Bond indexes drop with ease in supply, post-election calm.

Relief from the heavy burden of supply and greater confidence about a Clinton presidency helped end a month-long rise in municipal bond yields, as The Bond Buyer's indexes moved lower this week.

The 20-bond and 11 -bond indexes of general obligation yields both fell 11 basis points, to 6.51% and 6.42%, respectively, from 6.62% and 6.53%.

The 30-year revenue bond index was also down 11 basis points, to 6.70% from 6.81% last week.

The Bond Buyer's daily Municipal Bond Index's average yield to maturity declined 15 basis points, to 6.55% from 6.70%.

A slowdown in supply was the primary technical reason for the municipal market's price rebound. Although The Bond Buyer's 30-day visible supply of upcoming issues remains relatively high - between $5.71 billion and $6.36 billion this week - it has declined significantly from the $7.76 billion daily average for October.
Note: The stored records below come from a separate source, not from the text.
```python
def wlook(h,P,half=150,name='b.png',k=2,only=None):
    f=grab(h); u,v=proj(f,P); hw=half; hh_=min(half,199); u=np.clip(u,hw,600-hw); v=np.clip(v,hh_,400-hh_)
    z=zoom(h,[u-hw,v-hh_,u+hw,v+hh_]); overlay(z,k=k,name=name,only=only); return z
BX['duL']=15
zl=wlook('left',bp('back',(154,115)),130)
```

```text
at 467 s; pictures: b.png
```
"Supply has turned around dramatically." a market analyst said. "Before, we not only had an ample calendar of new issues, but sizable mutual fund selling before Oct. 31. Also, the market had been pricing to a higher rate in expectations of a Clinton win."

Since then, the analyst explained, new-issue supply has declined, the funds have returned to the market as buyers, and traders and analysts now believe the Clinton administration will raise marginal tax rates for wealthier individuals, which would give tax-exempt municipal bonds an additional edge.
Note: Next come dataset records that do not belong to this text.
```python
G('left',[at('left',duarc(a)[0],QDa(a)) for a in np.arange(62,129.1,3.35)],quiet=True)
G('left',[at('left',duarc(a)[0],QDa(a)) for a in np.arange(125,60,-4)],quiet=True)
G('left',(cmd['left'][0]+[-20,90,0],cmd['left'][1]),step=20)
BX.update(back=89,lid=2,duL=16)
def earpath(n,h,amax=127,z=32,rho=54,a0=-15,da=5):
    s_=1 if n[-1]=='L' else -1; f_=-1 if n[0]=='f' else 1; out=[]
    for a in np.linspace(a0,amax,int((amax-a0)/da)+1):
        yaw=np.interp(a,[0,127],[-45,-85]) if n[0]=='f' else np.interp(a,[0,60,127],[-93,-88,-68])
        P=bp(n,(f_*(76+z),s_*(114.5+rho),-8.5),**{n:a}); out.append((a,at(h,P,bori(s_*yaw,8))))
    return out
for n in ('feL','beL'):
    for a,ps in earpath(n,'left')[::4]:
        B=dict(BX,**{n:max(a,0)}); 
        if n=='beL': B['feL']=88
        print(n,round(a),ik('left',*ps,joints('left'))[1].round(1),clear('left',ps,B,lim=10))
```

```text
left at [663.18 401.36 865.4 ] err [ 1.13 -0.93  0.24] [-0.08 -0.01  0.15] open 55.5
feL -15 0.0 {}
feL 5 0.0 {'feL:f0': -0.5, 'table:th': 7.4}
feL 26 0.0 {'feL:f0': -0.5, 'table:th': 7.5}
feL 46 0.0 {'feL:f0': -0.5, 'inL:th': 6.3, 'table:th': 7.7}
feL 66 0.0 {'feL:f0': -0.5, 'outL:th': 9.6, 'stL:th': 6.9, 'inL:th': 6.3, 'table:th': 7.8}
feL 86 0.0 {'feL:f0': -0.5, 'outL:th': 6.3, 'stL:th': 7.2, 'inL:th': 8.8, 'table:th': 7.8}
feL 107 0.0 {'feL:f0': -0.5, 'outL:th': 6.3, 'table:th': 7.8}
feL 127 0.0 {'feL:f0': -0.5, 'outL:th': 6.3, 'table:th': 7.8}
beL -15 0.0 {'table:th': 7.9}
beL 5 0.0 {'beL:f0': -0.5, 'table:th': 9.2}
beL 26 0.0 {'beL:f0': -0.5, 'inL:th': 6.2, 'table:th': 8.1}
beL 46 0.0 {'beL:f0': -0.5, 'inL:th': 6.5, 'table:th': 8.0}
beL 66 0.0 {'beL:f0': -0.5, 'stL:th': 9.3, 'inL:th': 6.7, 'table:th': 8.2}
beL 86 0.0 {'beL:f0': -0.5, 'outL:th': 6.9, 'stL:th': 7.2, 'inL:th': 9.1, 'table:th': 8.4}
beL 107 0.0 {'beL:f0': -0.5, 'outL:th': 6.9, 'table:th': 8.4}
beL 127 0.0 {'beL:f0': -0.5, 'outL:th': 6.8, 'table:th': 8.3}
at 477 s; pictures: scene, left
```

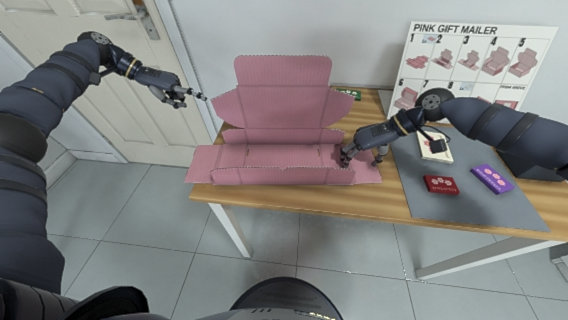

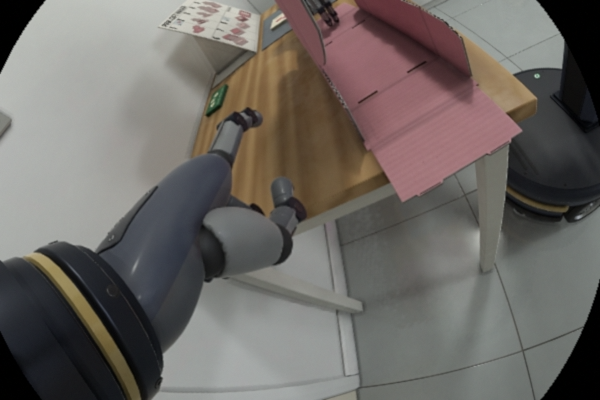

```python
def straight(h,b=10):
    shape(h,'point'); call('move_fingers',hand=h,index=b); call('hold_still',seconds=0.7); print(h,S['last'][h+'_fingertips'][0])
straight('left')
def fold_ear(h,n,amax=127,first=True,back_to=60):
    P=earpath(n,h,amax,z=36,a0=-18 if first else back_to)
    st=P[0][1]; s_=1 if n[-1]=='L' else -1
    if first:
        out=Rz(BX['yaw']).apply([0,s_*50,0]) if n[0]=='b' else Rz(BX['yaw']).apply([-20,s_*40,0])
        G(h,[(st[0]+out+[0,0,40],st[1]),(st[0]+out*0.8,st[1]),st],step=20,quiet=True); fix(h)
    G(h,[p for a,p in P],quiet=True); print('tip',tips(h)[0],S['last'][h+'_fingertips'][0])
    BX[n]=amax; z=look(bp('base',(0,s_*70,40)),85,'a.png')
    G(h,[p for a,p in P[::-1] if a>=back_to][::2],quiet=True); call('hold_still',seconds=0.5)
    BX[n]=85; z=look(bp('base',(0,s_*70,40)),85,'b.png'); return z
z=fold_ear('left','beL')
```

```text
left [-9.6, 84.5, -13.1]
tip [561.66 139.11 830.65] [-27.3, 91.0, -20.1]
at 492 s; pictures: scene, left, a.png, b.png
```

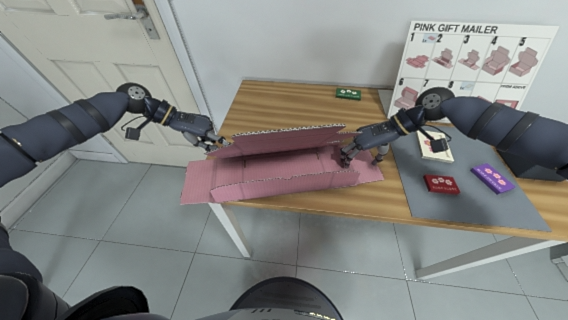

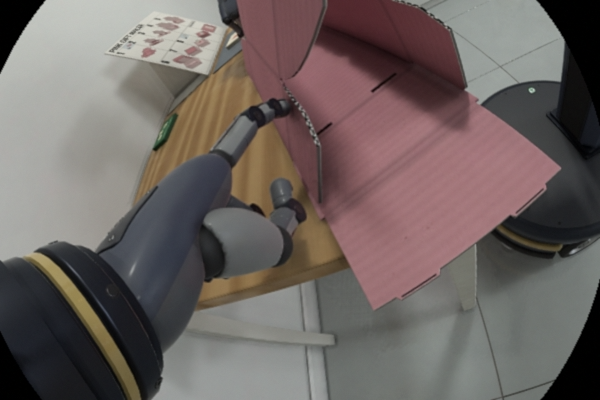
"With everything factored in," the analyst said, "some measures have the market 15 to 20 basis points stronger."

Dealers were able to clean out some of their inventory this week. Standard & Poor Corp.'s The Blue List, which charts inventories of unsold bonds, fell to $1.32 billion yesterday, down $510 million from last Friday's $1.83 billion and the smallest total since Oct. 13, when it was $1.26 billion.

Fundamentals also helped strengthen the market this week. The Federal Reserve Board's 'beige book" report said the nation remains stuck in a weak and waffling growth pattern, with manufacturing particularly anemic. The report says there was economic improvement in the South, Midwest, and New England, and mixed performance in the West and lower Northeast during early autumn.
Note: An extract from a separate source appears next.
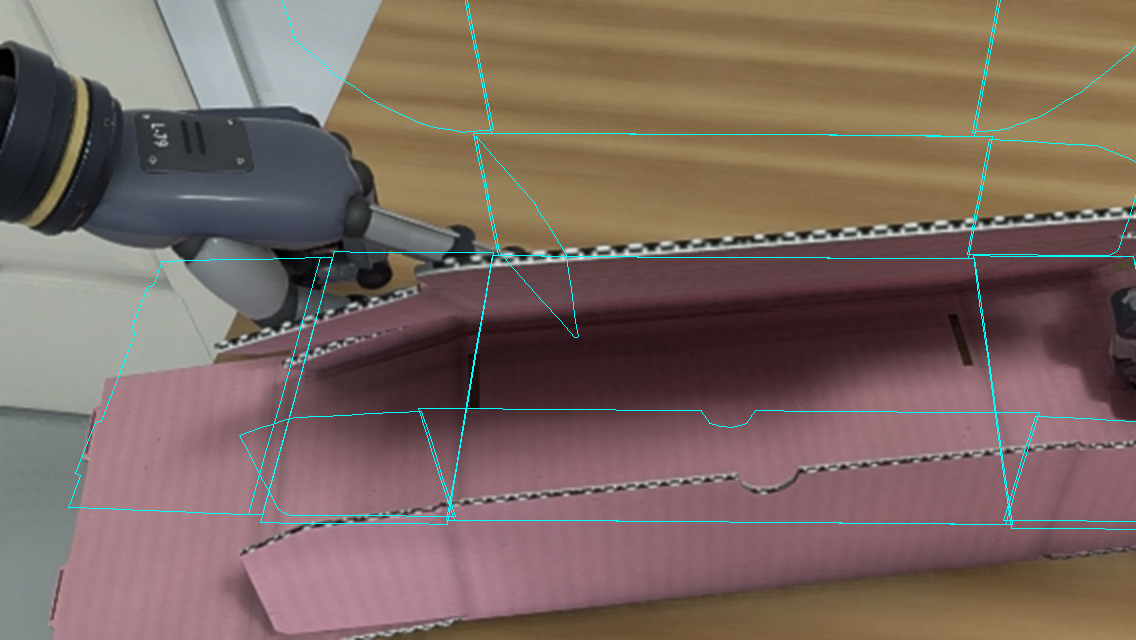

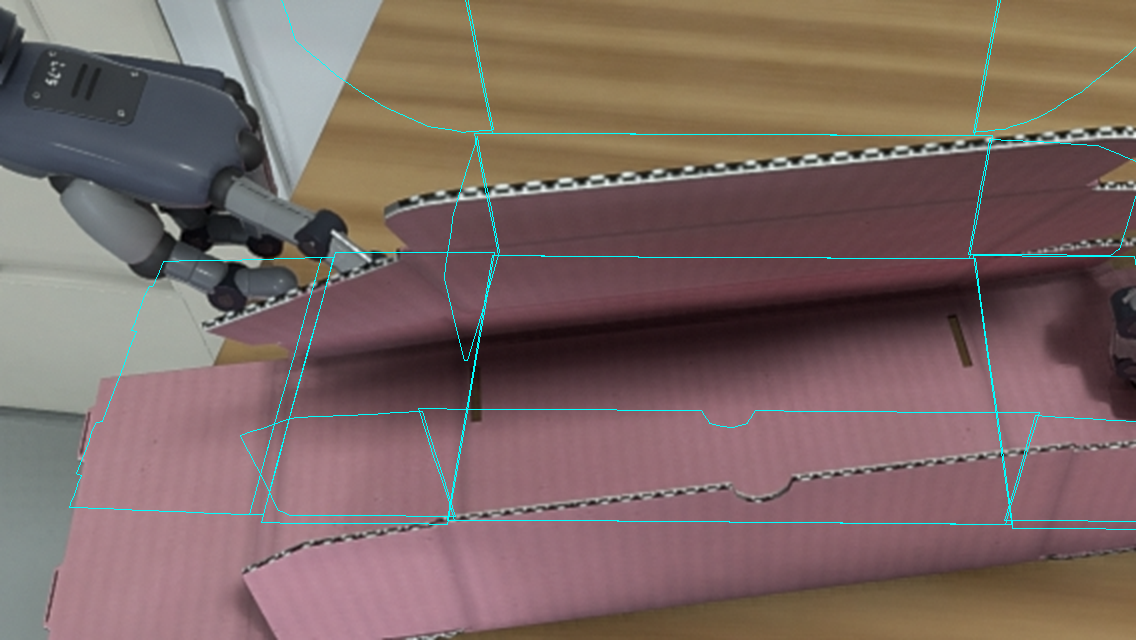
In the U.S. Treasury market, uncertainty over the elections was replaced by concern about today's unemployment report for October and next week's refunding auctions. This moved governments in the opposite direction from municipals, as the bellwether 30-year Treasury bond's yield rose nine basis points, to 7.68% from 7.59%.

The Bond Buyer's one-year note index was unchanged from a week ago at 2.91%.